Read Breakers Page 44


  Anna advanced on Raymond, all fear of him forgotten. "You brought them."

  "How the fuck did I do that?"

  "They weren't here until you went outside."

  "Neither were the clouds. Did I bring those, too?"

  David turned from his computer, eyes darting between them. "Did they follow the radio signal? Is the radio still on?"

  Anna's eyes widened. "Of course not."

  "We must have tripped a tracking device. We have to find it!"

  "David!" Raymond shouted. The gaunt man spun to face him. "It's too late for that. How long until the nukes are ready?"

  "I'm trying to refine the target coordinates. Hypothetically, they can be launched at any time."

  Raymond crossed to the south face of the sprawling room and pried open the blinds. The blue lights blinked beneath the clouds, tracking closer.

  "Keep working. We'll try to hold them off as long as we can."

  The wild light receded from David's brown eyes. "Sir."

  Anna shook her head hard. "You have to launch now."

  "We have a single opportunity for success! If I miss by a fraction of a mile, all will be lost."

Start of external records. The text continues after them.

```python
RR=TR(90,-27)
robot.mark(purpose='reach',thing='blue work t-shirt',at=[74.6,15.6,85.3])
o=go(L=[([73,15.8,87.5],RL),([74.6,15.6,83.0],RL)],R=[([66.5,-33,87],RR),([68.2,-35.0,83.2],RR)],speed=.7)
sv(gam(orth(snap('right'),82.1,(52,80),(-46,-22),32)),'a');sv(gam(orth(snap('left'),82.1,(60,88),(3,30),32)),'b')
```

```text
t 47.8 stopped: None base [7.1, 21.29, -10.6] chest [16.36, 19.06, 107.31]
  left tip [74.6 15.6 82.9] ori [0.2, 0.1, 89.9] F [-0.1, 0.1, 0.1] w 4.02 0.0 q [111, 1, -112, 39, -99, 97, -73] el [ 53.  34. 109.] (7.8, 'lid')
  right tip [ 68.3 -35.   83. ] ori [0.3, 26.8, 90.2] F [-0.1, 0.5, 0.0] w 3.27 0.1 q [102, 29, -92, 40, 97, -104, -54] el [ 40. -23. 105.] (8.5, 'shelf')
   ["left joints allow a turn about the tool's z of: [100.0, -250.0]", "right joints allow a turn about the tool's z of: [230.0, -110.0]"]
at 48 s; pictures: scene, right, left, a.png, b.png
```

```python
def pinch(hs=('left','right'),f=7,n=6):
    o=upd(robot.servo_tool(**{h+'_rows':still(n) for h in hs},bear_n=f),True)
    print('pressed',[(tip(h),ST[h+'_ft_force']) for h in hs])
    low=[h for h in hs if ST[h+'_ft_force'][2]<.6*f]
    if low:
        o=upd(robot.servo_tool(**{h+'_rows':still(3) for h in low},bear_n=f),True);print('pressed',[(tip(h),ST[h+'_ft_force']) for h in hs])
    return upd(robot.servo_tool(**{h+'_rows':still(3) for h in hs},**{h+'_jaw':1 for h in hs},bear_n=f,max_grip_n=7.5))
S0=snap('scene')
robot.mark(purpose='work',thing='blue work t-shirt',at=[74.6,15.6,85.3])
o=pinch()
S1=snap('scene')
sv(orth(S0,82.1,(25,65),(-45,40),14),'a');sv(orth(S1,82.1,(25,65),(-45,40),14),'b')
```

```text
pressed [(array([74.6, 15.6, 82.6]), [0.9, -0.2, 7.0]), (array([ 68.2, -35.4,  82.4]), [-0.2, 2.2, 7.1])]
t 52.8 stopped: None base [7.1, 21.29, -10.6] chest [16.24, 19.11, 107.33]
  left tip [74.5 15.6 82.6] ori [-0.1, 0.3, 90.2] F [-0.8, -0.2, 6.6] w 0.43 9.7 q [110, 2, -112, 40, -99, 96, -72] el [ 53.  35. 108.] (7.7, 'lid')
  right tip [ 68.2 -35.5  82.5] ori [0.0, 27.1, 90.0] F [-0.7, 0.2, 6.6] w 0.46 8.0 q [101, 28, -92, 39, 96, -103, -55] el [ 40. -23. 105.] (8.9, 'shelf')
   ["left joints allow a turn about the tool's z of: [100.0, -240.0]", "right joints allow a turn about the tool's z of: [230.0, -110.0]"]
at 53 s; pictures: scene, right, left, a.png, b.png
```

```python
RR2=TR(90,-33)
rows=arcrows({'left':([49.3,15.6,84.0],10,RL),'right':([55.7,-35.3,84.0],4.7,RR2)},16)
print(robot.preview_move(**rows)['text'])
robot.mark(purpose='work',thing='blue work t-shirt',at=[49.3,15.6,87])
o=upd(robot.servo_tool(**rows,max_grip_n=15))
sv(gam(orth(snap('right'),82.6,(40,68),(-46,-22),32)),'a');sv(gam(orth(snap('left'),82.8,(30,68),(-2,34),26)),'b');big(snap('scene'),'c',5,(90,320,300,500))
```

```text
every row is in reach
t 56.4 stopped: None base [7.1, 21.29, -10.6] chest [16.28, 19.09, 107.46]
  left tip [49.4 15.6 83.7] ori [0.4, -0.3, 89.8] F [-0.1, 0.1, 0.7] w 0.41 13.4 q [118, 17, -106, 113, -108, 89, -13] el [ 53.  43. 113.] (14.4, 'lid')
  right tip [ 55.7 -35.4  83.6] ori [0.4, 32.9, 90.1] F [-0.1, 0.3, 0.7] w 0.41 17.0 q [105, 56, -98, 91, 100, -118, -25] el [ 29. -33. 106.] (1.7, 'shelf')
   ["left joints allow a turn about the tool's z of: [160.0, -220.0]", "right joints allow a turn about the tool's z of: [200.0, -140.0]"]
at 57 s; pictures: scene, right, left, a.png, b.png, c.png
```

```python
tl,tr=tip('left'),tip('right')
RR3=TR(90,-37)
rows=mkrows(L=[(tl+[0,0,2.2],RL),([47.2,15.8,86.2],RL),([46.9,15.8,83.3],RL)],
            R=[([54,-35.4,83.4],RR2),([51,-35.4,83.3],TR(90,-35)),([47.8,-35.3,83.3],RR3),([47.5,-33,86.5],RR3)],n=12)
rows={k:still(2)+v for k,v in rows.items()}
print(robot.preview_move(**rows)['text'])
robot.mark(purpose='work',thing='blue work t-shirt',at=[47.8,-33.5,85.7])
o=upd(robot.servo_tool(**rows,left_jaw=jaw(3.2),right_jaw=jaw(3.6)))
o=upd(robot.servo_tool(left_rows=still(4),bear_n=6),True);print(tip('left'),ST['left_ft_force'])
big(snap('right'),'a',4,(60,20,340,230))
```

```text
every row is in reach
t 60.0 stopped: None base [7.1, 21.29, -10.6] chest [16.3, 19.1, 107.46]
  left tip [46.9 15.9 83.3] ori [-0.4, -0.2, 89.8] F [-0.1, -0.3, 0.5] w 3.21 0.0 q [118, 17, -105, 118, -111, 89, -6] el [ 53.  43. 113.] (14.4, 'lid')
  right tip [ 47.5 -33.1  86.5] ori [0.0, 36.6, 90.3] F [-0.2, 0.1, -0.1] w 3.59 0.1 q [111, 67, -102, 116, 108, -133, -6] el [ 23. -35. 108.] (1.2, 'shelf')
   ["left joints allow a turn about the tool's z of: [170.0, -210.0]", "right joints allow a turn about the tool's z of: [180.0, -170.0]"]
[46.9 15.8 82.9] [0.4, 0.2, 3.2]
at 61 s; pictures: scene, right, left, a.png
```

  "What if they bomb us?" She pointed repeatedly at the alien vessels closing on the base. "What then?"

  "That depends on where their bombs detonate. If it's on the building itself, we will be vaporized. If it's an air burst—"

  "Then we're stupid fucking corpses, and stupid fucking corpses can't launch missiles. Now turn those keys."

  Raymond started back across the room, hand dangling near his gun. "Wait. Keep working. If we see their missiles launch, if they start circling, you turn those keys."

  David rolled his lower lip between his teeth, gaze flicking between Raymond and Anna. He nodded. "If you see anything at all—"

  "I'll say the word."

  Anna's face blanked. She wandered to the southern windows. The jets careered closer, lights brightening, then swung out to sea, slowing until Raymond could hardly believe they could stay aloft. David's fingers clattered over the keys. The two jets turned straight for the base. Raymond held his breath. Rather than the blue triangles of the fighter jets, these two craft were fatter, almost lumbering, flattened ovals nearly the size of passenger jets. The vessels sunk lower and lower, glided past the shore, hung in the air above the far end of the landing strip, and began to descend in a dark swirl of dust.

  "I'm going downstairs," Anna said. "I'll fortify the doors."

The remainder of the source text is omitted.